Proposed Regulatory Changes
After a year of operating under the new regime, Hong Kong’s regulators have reconsidered their stance on the regulation of crypto exchanges. According to the chief executive of the SFC, Ashley Alder, the current regime comes with major limitations.
If a platform does not support trading in digital assets that are classified as securities, it can choose not to seek a license from the SFC. Consequently, it means that if a platform was determined to stay off the radar, it could do so by ensuring it does not support trading in digital assets classified as securities.
Under the proposed anti-money laundering legislation, all crypto exchanges operating in Hong Kong will have to apply for an SFC license. There are dozens of crypto exchanges operating in Hong Kong, including some of the biggest in the crypto market. However, many have not applied for an SFC license.
Thus far, the SFC has not licensed any crypto exchange in Hong Kong under the existing regulatory regime. However, they have agreed in principle to license OSL Digital Securities, a crypto firm under the BC Group, which is backed by Fidelity.
First Digital Asset COO Comments On The Development
Shortly after the Hong Kong Securities and Futures Commission released their proposal, professionals in the digital asset space were quick to comment on the developments. Visionary Financial had a chance to speak to Gunnar Jaerv, The COO of First Digital Trust. The company operates in Hong Kong and is an industry-leading provider of digital asset custody services.
In October 2020, the company announced the launch of a $3 million funding round. The goal of the funding round was to help them achieve their goal of bringing trust into the digital asset space. With the funds they raised, they plan to introduce the most secure compliance infrastructure for digital assets and fiat. By doing so, they will resolve the issue of weak or non-existent AML and KYC protocols on crypto exchanges.

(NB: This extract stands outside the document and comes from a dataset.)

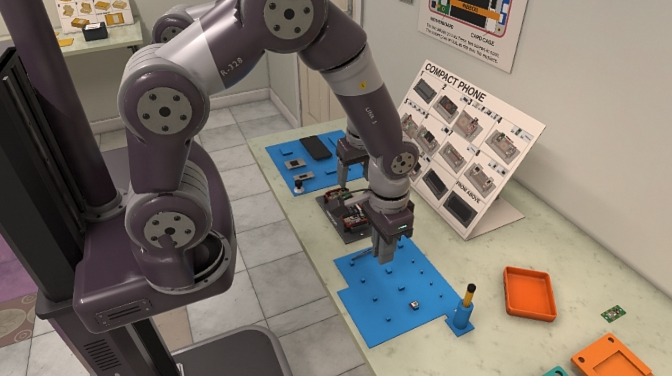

According To The First Digital Trust COO:
“While we welcome with open arms the new consultation to bring virtual assets (VAs) that are not securities within the regulatory remit of Hong Kong’s securities regulator, there are certain elements of the FTSB proposal that could be strengthened in order for it to translate into the digital world.

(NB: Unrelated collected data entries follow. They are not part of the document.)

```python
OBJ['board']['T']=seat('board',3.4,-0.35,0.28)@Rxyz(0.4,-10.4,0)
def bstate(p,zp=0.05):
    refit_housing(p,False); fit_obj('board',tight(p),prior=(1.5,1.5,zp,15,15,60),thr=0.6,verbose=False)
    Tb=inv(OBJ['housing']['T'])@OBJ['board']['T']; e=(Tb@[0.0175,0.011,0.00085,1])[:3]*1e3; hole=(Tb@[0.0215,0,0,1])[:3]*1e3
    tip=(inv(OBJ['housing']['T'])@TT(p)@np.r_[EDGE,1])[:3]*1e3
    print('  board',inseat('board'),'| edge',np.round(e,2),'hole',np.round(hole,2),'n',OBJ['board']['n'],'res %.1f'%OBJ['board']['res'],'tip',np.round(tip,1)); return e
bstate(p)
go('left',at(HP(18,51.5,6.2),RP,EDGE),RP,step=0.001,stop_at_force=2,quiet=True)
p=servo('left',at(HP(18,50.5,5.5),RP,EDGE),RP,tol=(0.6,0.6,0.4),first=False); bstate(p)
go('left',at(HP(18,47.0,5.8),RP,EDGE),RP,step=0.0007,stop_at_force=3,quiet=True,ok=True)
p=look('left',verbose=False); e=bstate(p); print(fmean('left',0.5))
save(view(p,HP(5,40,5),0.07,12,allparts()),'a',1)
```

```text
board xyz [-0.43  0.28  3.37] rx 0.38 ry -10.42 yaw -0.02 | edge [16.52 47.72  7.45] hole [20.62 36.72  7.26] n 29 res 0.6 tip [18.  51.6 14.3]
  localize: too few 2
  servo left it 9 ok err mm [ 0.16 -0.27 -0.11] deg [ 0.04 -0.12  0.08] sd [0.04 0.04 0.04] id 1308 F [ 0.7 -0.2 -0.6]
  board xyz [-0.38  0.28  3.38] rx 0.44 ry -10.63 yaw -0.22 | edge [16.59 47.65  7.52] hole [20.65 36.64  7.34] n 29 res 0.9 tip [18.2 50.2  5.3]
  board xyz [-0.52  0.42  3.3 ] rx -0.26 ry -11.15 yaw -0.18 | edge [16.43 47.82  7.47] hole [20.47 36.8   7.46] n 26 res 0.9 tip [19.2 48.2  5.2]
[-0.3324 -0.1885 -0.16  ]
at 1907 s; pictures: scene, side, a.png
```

As a start, clearer definitions around what trading platforms are covered would avoid confusion amongst financial service providers. It would also be interesting to know how regulators are planning to cope with the continuing revolution in crypto and DeFi concepts.”
Jaerv also added that:
“Re-thinking assumptions about Anti-Money Laundering (AML) that were made 30 years ago by FATF, and are still current today will also avoid disputes between business developers and Money Laundering Reporting Officers (MLROs).
The current proposal is a good start, but it can be improved if it demands greater transparency from all financial providers to issue responsible verification systems. Companies need sufficient technology in order to comply with AML regulations, which is why technology built around transaction infrastructure must be made a priority in order to properly protect users’ assets from fraud and theft.”
Hong Kong seems genuinely interested in providing supportive regulation for the crypto sector while mitigating any risks and threats. They have created an avenue for dialogue and industry leaders in the crypto sector will have an opportunity to submit proposals on how to regulate the sector.”